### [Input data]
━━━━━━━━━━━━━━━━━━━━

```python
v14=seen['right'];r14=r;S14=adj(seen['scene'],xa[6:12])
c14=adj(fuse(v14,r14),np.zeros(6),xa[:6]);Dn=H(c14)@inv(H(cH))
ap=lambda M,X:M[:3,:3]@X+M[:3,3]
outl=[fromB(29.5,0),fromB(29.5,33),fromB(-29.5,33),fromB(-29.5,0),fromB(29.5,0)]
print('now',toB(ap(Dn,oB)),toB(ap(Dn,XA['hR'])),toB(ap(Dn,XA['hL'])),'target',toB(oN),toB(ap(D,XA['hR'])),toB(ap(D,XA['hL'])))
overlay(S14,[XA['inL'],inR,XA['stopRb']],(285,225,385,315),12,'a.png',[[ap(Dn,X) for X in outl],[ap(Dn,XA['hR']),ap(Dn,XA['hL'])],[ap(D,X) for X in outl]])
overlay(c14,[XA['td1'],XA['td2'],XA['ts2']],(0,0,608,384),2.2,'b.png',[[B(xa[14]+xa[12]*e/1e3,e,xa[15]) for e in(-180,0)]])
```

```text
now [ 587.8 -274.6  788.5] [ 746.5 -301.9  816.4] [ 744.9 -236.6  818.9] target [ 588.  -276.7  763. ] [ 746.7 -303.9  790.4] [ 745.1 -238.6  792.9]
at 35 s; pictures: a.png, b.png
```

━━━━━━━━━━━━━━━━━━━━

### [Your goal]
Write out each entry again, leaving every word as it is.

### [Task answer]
```python
v14=seen['right'];r14=r;S14=adj(seen['scene'],xa[6:12])
c14=adj(fuse(v14,r14),np.zeros(6),xa[:6]);Dn=H(c14)@inv(H(cH))
ap=lambda M,X:M[:3,:3]@X+M[:3,3]
outl=[fromB(29.5,0),fromB(29.5,33),fromB(-29.5,33),fromB(-29.5,0),fromB(29.5,0)]
print('now',toB(ap(Dn,oB)),toB(ap(Dn,XA['hR'])),toB(ap(Dn,XA['hL'])),'target',toB(oN),toB(ap(D,XA['hR'])),toB(ap(D,XA['hL'])))
overlay(S14,[XA['inL'],inR,XA['stopRb']],(285,225,385,315),12,'a.png',[[ap(Dn,X) for X in outl],[ap(Dn,XA['hR']),ap(Dn,XA['hL'])],[ap(D,X) for X in outl]])
overlay(c14,[XA['td1'],XA['td2'],XA['ts2']],(0,0,608,384),2.2,'b.png',[[B(xa[14]+xa[12]*e/1e3,e,xa[15]) for e in(-180,0)]])
```

```text
now [ 587.8 -274.6  788.5] [ 746.5 -301.9  816.4] [ 744.9 -236.6  818.9] target [ 588.  -276.7  763. ] [ 746.7 -303.9  790.4] [ 745.1 -238.6  792.9]
at 35 s; pictures: a.png, b.png
```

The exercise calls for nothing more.